“Nurses are burned out and fed up,” writes Lydia Polgreen for The New York Times in a column about the recent New York nurses’ strike. She’s not wrong.
According to 2022 research from the American Association of Critical-Care Nurses, 67% of RNs say they plan to leave their current position within the next three years. The pandemic era of healthcare delivery has been hard on nurses who feel overworked and underappreciated, causing pain for the hospitals and health systems that employ them.
The recent strike in New York ended only after regional health systems agreed to hire more nurses. But how are hospitals supposed to continue hiring while preventing turnover associated with exiting nurses?

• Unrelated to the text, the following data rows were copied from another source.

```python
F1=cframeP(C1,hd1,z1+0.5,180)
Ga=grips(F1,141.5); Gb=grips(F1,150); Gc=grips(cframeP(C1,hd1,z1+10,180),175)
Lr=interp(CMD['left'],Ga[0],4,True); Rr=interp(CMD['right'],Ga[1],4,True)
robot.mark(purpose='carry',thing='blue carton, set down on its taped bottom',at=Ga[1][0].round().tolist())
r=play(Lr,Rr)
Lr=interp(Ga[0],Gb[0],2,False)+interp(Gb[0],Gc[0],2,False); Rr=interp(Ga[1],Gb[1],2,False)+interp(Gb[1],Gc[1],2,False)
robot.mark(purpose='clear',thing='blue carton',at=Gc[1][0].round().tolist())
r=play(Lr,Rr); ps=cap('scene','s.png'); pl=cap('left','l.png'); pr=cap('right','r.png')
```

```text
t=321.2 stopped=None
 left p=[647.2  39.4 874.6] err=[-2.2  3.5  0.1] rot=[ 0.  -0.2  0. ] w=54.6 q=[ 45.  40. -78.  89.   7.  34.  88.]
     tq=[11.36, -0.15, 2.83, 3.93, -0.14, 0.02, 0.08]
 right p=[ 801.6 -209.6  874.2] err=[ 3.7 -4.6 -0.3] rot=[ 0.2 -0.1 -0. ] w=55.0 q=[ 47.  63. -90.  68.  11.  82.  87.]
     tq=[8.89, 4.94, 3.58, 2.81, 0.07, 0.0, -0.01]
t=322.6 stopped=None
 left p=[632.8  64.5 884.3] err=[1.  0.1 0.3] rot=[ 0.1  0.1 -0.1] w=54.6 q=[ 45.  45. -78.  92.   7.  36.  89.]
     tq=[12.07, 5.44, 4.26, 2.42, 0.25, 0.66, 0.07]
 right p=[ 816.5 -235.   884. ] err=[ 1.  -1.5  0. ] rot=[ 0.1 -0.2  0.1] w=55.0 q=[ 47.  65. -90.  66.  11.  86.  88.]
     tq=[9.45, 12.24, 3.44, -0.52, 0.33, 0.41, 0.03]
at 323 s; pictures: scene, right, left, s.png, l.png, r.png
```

To start, it is more important than ever that hospitals understand what clinicians want. A lack of work-life balance and inadequate scheduling freedom are major contributors to the burnout crisis. Fortunately, answering these issues may be easier than it seems. Hospitals and health systems can address these challenges by building a modernized, expanded workforce strategy.
That was the experience at Henry Ford Health, which had been struggling with finding nurses while also battling the rising cost of agency personnel. In response, they created a high-performing internal resource pool, the Best Choice program, to strengthen their ability to fill staffing vacancies and contain related costs. Thanks to that program, they now avoid nearly $10 million in labor-related costs annually.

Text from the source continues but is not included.